In addition to FtsE, however, other candidates involved in the cell division process (ParC, FtsZ, FtsA, and FtsI) have been assigned as GroE substrates (3, 18). Our conclusion that the impaired folding of FtsE in the GroE-depleted cells induces the filamentous morphology does not necessarily mean that other candidates are not GroE substrates in normal cells. There is a possibility that other chaperones, such as trigger factor or DnaK, might assist in the folding of GroE substrates in the GroE-depleted cells. This is feasible, because enhanced expression of heat shock proteins, including DnaK, in cells with reduced levels of GroE has been reported (15).
Whatever the case, the following observations strongly suggest that the folding of FtsZ and ParC is not dependent on GroE. First, FtsZ remained almost completely soluble in the GroE-depleted cells (Fig. 2D), even under the conditions where FtsZ was overexpressed (data not shown). In addition, the FtsZ ring has been observed even after GroE depletion in Caulobacter (27). Although it has been reported that GroEL colocalizes to FtsZ rings (21), we suggest that the folding of FtsZ is independent of the GroE system, but a posttranslational interaction of FtsZ with GroEL might play a role in the function of FtsZ. Second, almost all of the ParC was soluble under the GroE-depleted conditions even when ParC was overexpressed (Fig. 2E).

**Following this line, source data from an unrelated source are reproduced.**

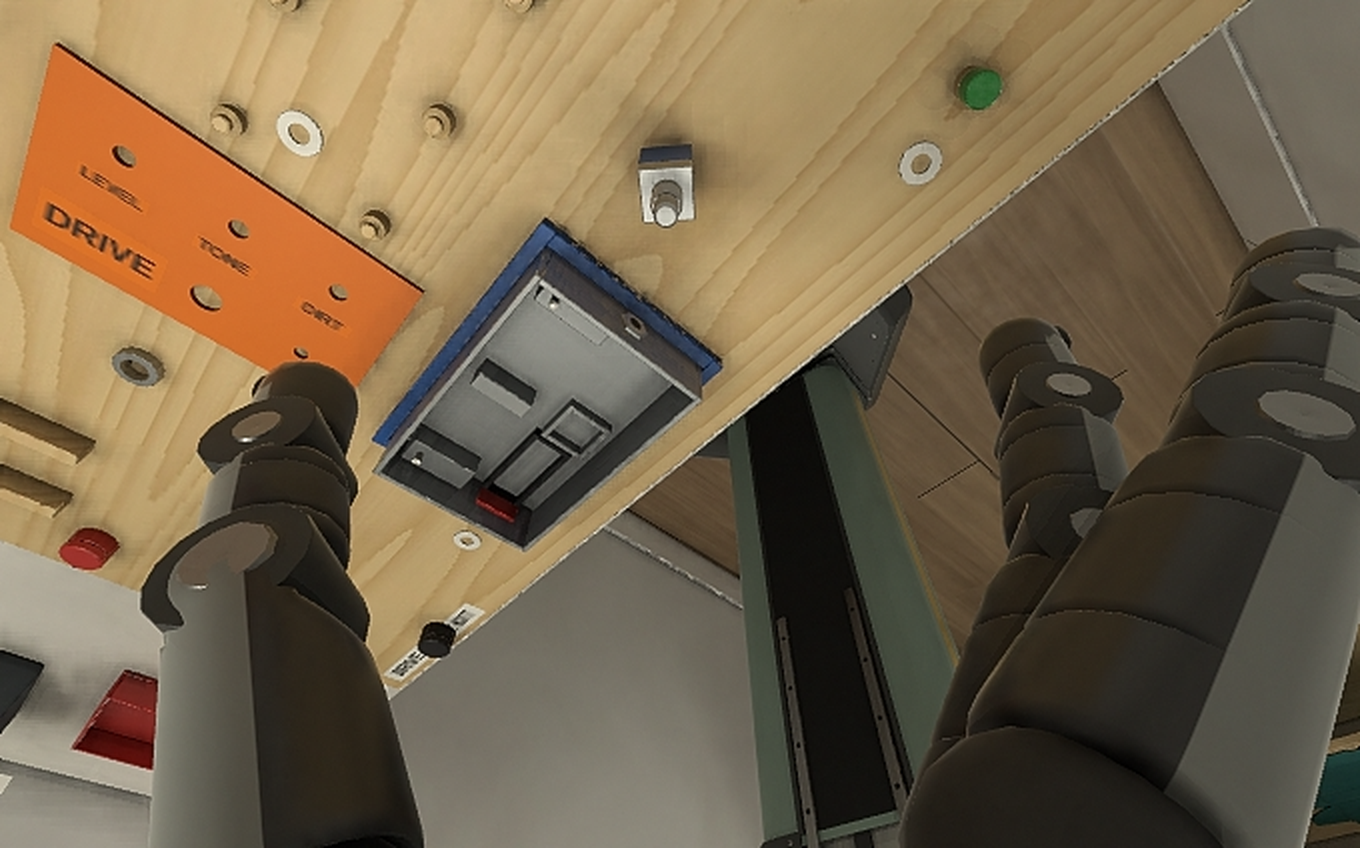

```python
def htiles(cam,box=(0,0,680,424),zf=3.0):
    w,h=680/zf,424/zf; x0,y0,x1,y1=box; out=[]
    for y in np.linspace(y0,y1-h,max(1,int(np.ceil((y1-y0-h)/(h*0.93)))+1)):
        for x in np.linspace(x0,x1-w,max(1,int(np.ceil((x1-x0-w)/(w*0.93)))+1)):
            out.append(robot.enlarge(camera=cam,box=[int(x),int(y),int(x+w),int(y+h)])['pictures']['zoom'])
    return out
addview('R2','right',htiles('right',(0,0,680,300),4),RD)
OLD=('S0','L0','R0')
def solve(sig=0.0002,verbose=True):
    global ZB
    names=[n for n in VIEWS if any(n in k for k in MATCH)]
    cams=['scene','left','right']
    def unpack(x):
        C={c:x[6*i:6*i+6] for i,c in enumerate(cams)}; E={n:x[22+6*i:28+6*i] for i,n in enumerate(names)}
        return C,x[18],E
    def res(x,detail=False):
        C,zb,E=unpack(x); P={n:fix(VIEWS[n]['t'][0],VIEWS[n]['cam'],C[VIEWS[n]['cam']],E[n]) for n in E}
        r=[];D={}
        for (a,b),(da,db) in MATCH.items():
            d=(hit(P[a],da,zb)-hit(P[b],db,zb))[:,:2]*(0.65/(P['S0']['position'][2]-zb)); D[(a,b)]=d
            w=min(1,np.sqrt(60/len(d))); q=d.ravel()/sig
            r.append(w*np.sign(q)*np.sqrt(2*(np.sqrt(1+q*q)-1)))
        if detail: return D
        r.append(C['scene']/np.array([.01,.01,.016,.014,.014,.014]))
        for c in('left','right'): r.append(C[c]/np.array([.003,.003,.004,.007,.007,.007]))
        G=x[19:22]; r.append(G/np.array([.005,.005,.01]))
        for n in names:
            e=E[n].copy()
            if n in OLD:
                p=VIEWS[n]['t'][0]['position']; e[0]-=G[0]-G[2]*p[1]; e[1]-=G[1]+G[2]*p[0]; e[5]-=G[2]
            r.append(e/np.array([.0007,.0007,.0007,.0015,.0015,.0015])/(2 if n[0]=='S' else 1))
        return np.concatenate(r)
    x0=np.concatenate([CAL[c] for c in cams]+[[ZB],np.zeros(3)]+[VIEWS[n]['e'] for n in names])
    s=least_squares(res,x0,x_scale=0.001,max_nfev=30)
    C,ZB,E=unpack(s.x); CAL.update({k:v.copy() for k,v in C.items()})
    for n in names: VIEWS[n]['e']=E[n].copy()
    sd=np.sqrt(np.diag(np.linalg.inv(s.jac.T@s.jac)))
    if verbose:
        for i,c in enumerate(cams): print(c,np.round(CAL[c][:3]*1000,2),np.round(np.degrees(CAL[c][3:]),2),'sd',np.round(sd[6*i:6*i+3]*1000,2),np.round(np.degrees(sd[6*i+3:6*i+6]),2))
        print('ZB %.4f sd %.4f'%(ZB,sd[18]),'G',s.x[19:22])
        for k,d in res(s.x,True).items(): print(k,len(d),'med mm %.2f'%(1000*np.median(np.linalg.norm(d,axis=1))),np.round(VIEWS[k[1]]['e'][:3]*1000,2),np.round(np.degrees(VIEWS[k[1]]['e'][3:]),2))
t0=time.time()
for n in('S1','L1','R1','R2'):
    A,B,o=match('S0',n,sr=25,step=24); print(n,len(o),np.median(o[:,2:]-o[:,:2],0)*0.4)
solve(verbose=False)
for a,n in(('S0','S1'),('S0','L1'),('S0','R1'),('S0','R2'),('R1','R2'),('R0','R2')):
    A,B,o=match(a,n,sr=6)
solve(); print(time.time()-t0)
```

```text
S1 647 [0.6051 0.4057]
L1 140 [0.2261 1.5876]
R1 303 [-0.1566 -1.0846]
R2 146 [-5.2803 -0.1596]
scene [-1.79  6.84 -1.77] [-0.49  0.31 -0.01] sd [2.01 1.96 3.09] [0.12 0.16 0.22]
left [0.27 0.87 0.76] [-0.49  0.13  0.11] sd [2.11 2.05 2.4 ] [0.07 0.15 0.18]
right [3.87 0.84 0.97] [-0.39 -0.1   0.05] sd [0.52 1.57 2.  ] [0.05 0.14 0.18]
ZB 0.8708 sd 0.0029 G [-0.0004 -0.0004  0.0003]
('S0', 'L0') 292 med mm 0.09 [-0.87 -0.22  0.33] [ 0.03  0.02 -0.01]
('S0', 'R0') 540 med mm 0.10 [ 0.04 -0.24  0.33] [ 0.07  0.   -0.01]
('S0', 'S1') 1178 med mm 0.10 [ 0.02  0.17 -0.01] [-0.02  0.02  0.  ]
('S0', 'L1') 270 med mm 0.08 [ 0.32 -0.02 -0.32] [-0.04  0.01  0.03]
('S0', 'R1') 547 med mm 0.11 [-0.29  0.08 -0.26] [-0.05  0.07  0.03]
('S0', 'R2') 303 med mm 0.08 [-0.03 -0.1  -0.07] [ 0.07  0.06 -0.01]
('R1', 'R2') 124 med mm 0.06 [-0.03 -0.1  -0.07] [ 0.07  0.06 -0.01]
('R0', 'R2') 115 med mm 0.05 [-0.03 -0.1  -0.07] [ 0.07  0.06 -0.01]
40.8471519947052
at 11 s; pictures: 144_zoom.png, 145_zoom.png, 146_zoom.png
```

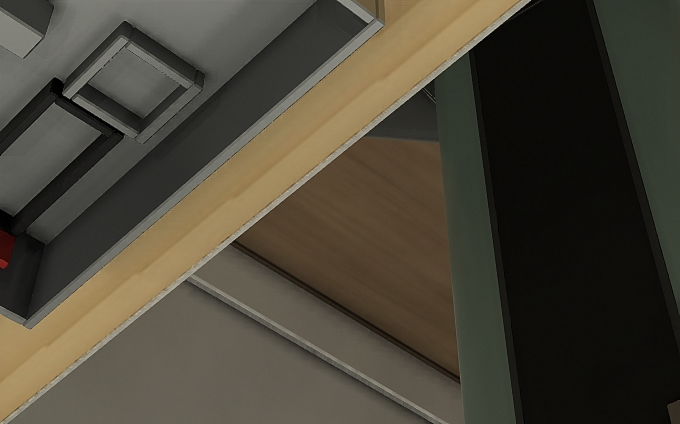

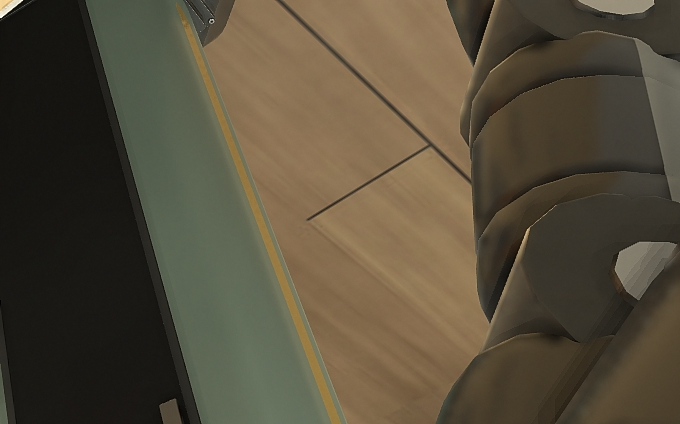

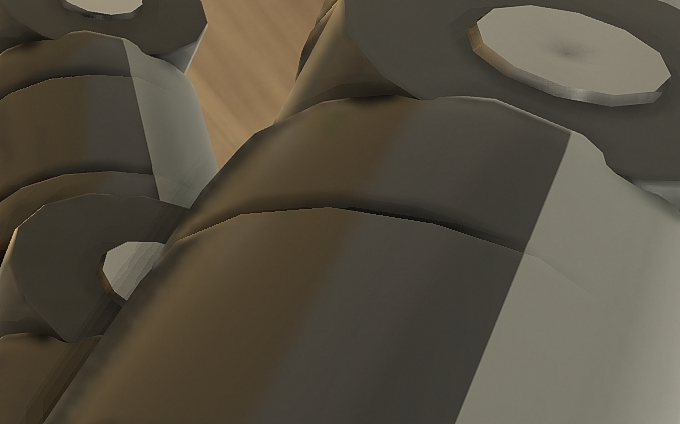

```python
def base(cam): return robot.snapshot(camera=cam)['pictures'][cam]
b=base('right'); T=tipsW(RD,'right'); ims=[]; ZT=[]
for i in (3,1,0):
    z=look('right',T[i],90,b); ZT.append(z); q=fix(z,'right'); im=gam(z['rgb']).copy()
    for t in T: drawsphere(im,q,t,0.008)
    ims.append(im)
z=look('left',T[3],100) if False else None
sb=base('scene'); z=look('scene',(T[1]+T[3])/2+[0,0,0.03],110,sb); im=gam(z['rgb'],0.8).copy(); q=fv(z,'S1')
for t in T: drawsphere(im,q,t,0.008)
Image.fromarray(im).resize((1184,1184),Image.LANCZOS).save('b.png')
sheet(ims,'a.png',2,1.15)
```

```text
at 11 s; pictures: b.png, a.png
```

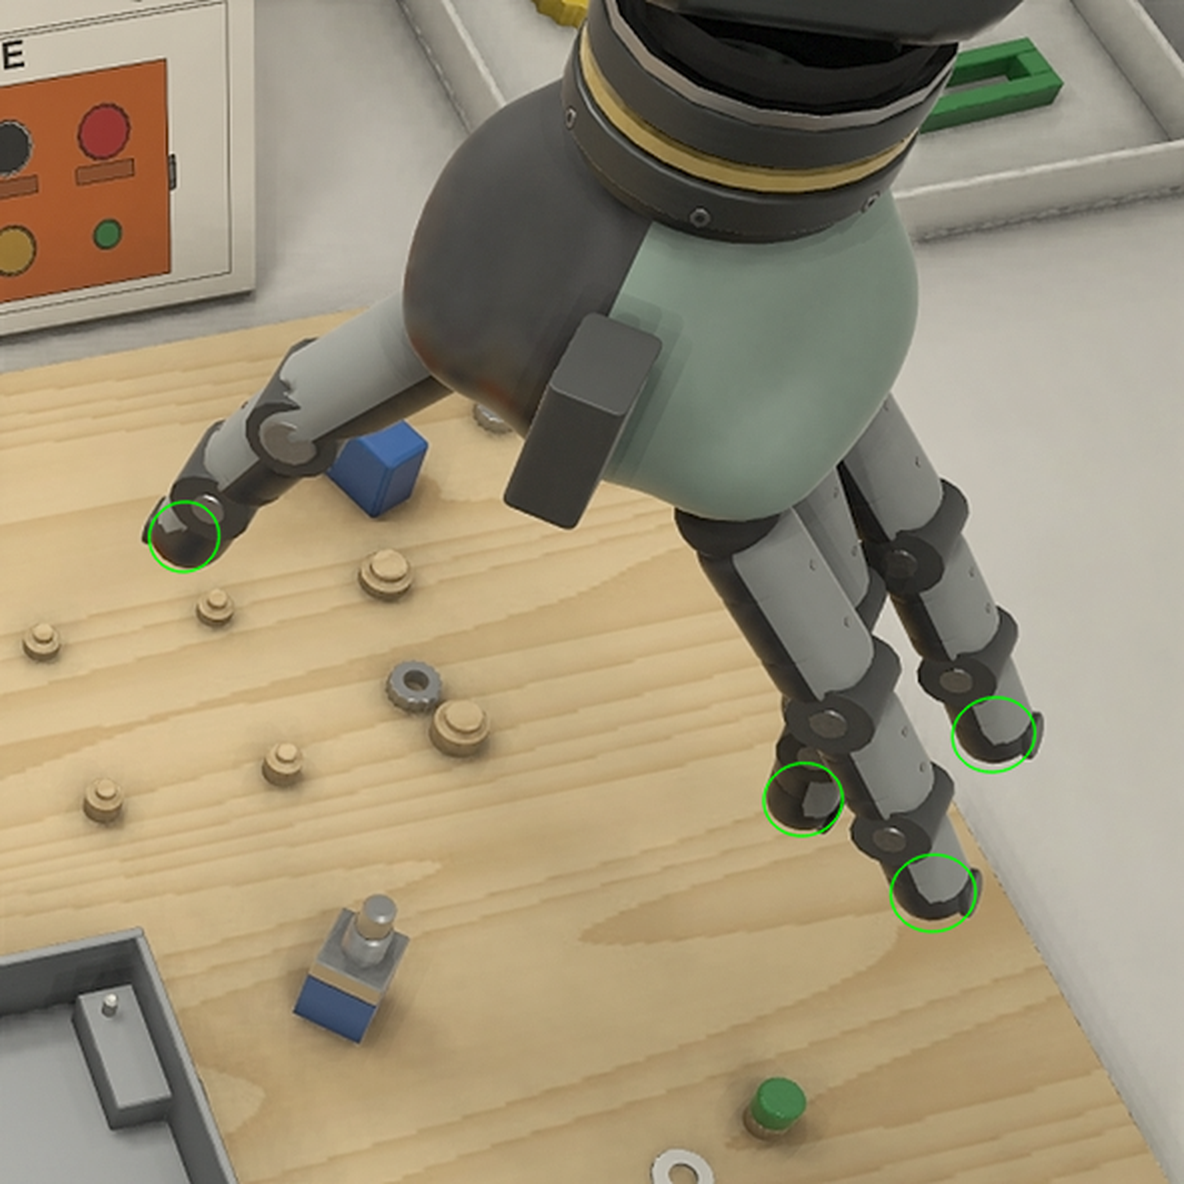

A previous analysis of GroE interactants predicted that ParC (84-kDa subunit) is one of the class III substrates of GroEL (18), for which folding is supposed to be stringently GroE dependent. However, our observations (Fig. 2E) did not support this finding, suggesting that the predicted class III substrates are not always obligate substrates of GroE. This is possible because the class III substrates have been primarily defined as a subset of the GroEL substrates that are enriched among GroEL interactants (18) and not by an obligate requirement for GroE upon folding. However, why is ParC enriched in the GroE-substrate complex? One possibility is preferential posttranslational complex formation between ParC and GroEL. In such a situation, GroE might play a maintenance role for ParC after it folds. Alternatively, since the molecular mass of ParC is 84 kDa, which is larger than the limit size of the GroEL-GroES cavity (about 60 kDa [6, 18, 23, 25]), ParC cannot be accommodated within the cavity, implying that encapsulation of the substrate into the GroE cavity is necessary for the obligate GroE requirement for folding.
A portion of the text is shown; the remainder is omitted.